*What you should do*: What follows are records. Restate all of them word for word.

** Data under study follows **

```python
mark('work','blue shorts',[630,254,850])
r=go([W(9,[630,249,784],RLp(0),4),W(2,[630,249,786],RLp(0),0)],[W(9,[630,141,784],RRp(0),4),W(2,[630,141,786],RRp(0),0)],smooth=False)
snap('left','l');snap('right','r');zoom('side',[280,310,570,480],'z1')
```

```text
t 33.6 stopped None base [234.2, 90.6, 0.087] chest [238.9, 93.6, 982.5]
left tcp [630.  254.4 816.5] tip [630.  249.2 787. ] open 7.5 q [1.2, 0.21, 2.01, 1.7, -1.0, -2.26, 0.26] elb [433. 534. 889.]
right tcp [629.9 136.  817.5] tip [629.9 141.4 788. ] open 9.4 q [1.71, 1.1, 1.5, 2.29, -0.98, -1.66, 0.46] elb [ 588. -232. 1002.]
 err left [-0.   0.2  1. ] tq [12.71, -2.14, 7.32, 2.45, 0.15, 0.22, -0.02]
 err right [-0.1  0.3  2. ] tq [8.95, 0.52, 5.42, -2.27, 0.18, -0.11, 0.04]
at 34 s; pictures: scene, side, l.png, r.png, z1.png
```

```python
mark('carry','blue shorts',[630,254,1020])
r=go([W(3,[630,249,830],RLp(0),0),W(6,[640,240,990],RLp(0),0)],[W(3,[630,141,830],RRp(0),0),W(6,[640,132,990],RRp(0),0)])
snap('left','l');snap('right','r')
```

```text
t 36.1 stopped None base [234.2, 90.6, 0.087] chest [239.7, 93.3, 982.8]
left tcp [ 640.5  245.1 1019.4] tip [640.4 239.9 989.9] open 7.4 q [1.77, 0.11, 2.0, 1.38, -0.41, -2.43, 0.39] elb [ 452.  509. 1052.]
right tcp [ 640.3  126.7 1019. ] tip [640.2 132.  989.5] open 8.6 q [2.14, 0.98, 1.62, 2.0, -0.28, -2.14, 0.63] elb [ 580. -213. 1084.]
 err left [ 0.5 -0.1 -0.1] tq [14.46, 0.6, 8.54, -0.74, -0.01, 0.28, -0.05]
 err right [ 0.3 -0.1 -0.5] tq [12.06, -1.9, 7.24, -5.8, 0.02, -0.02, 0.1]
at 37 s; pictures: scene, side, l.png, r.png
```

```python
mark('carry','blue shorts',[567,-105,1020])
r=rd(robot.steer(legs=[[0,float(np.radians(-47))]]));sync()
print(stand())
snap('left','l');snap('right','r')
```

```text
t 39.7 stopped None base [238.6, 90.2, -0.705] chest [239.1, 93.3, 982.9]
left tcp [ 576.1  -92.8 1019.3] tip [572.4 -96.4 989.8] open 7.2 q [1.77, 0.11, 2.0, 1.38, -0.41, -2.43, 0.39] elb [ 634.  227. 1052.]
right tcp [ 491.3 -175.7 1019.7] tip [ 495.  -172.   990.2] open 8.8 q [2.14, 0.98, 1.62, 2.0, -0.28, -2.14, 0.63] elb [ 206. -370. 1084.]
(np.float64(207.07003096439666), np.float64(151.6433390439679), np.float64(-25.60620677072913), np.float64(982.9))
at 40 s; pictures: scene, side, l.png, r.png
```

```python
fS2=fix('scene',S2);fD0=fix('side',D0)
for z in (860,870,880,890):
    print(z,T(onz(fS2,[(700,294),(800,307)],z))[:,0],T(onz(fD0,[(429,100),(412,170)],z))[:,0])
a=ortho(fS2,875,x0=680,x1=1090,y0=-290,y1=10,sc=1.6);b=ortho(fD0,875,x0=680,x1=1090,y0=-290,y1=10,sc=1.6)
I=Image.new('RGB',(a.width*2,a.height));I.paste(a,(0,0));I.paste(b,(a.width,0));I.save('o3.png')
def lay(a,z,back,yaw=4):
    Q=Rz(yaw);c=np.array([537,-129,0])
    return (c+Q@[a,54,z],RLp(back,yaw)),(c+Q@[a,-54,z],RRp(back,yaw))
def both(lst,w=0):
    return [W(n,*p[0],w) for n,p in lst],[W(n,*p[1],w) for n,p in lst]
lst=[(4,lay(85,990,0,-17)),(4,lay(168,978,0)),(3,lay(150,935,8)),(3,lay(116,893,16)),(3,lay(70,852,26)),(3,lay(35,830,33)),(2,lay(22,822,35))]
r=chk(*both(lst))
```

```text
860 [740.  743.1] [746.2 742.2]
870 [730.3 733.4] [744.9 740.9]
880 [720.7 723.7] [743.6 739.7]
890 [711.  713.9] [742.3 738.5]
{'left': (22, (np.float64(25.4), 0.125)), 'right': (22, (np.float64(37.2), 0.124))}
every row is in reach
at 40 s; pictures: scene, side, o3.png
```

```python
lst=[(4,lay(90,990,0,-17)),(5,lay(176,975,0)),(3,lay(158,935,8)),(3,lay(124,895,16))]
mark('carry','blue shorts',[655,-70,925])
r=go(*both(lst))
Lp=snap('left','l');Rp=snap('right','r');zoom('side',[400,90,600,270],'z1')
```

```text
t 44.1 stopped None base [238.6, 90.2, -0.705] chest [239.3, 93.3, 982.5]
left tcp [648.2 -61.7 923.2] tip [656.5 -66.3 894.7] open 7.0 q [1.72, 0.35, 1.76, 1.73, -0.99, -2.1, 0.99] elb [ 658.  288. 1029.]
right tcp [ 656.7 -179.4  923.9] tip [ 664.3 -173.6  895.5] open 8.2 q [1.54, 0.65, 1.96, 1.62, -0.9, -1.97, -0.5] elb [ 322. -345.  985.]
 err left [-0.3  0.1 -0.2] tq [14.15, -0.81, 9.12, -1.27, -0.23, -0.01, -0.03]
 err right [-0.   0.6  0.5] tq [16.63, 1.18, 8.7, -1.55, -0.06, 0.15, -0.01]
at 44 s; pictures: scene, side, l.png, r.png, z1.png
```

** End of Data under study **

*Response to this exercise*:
```python
mark('work','blue shorts',[630,254,850])
r=go([W(9,[630,249,784],RLp(0),4),W(2,[630,249,786],RLp(0),0)],[W(9,[630,141,784],RRp(0),4),W(2,[630,141,786],RRp(0),0)],smooth=False)
snap('left','l');snap('right','r');zoom('side',[280,310,570,480],'z1')
```

```text
t 33.6 stopped None base [234.2, 90.6, 0.087] chest [238.9, 93.6, 982.5]
left tcp [630.  254.4 816.5] tip [630.  249.2 787. ] open 7.5 q [1.2, 0.21, 2.01, 1.7, -1.0, -2.26, 0.26] elb [433. 534. 889.]
right tcp [629.9 136.  817.5] tip [629.9 141.4 788. ] open 9.4 q [1.71, 1.1, 1.5, 2.29, -0.98, -1.66, 0.46] elb [ 588. -232. 1002.]
 err left [-0.   0.2  1. ] tq [12.71, -2.14, 7.32, 2.45, 0.15, 0.22, -0.02]
 err right [-0.1  0.3  2. ] tq [8.95, 0.52, 5.42, -2.27, 0.18, -0.11, 0.04]
at 34 s; pictures: scene, side, l.png, r.png, z1.png
```

```python
mark('carry','blue shorts',[630,254,1020])
r=go([W(3,[630,249,830],RLp(0),0),W(6,[640,240,990],RLp(0),0)],[W(3,[630,141,830],RRp(0),0),W(6,[640,132,990],RRp(0),0)])
snap('left','l');snap('right','r')
```

```text
t 36.1 stopped None base [234.2, 90.6, 0.087] chest [239.7, 93.3, 982.8]
left tcp [ 640.5  245.1 1019.4] tip [640.4 239.9 989.9] open 7.4 q [1.77, 0.11, 2.0, 1.38, -0.41, -2.43, 0.39] elb [ 452.  509. 1052.]
right tcp [ 640.3  126.7 1019. ] tip [640.2 132.  989.5] open 8.6 q [2.14, 0.98, 1.62, 2.0, -0.28, -2.14, 0.63] elb [ 580. -213. 1084.]
 err left [ 0.5 -0.1 -0.1] tq [14.46, 0.6, 8.54, -0.74, -0.01, 0.28, -0.05]
 err right [ 0.3 -0.1 -0.5] tq [12.06, -1.9, 7.24, -5.8, 0.02, -0.02, 0.1]
at 37 s; pictures: scene, side, l.png, r.png
```

```python
mark('carry','blue shorts',[567,-105,1020])
r=rd(robot.steer(legs=[[0,float(np.radians(-47))]]));sync()
print(stand())
snap('left','l');snap('right','r')
```

```text
t 39.7 stopped None base [238.6, 90.2, -0.705] chest [239.1, 93.3, 982.9]
left tcp [ 576.1  -92.8 1019.3] tip [572.4 -96.4 989.8] open 7.2 q [1.77, 0.11, 2.0, 1.38, -0.41, -2.43, 0.39] elb [ 634.  227. 1052.]
right tcp [ 491.3 -175.7 1019.7] tip [ 495.  -172.   990.2] open 8.8 q [2.14, 0.98, 1.62, 2.0, -0.28, -2.14, 0.63] elb [ 206. -370. 1084.]
(np.float64(207.07003096439666), np.float64(151.6433390439679), np.float64(-25.60620677072913), np.float64(982.9))
at 40 s; pictures: scene, side, l.png, r.png
```

```python
fS2=fix('scene',S2);fD0=fix('side',D0)
for z in (860,870,880,890):
    print(z,T(onz(fS2,[(700,294),(800,307)],z))[:,0],T(onz(fD0,[(429,100),(412,170)],z))[:,0])
a=ortho(fS2,875,x0=680,x1=1090,y0=-290,y1=10,sc=1.6);b=ortho(fD0,875,x0=680,x1=1090,y0=-290,y1=10,sc=1.6)
I=Image.new('RGB',(a.width*2,a.height));I.paste(a,(0,0));I.paste(b,(a.width,0));I.save('o3.png')
def lay(a,z,back,yaw=4):
    Q=Rz(yaw);c=np.array([537,-129,0])
    return (c+Q@[a,54,z],RLp(back,yaw)),(c+Q@[a,-54,z],RRp(back,yaw))
def both(lst,w=0):
    return [W(n,*p[0],w) for n,p in lst],[W(n,*p[1],w) for n,p in lst]
lst=[(4,lay(85,990,0,-17)),(4,lay(168,978,0)),(3,lay(150,935,8)),(3,lay(116,893,16)),(3,lay(70,852,26)),(3,lay(35,830,33)),(2,lay(22,822,35))]
r=chk(*both(lst))
```

```text
860 [740.  743.1] [746.2 742.2]
870 [730.3 733.4] [744.9 740.9]
880 [720.7 723.7] [743.6 739.7]
890 [711.  713.9] [742.3 738.5]
{'left': (22, (np.float64(25.4), 0.125)), 'right': (22, (np.float64(37.2), 0.124))}
every row is in reach
at 40 s; pictures: scene, side, o3.png
```

```python
lst=[(4,lay(90,990,0,-17)),(5,lay(176,975,0)),(3,lay(158,935,8)),(3,lay(124,895,16))]
mark('carry','blue shorts',[655,-70,925])
r=go(*both(lst))
Lp=snap('left','l');Rp=snap('right','r');zoom('side',[400,90,600,270],'z1')
```

```text
t 44.1 stopped None base [238.6, 90.2, -0.705] chest [239.3, 93.3, 982.5]
left tcp [648.2 -61.7 923.2] tip [656.5 -66.3 894.7] open 7.0 q [1.72, 0.35, 1.76, 1.73, -0.99, -2.1, 0.99] elb [ 658.  288. 1029.]
right tcp [ 656.7 -179.4  923.9] tip [ 664.3 -173.6  895.5] open 8.2 q [1.54, 0.65, 1.96, 1.62, -0.9, -1.97, -0.5] elb [ 322. -345.  985.]
 err left [-0.3  0.1 -0.2] tq [14.15, -0.81, 9.12, -1.27, -0.23, -0.01, -0.03]
 err right [-0.   0.6  0.5] tq [16.63, 1.18, 8.7, -1.55, -0.06, 0.15, -0.01]
at 44 s; pictures: scene, side, l.png, r.png, z1.png
```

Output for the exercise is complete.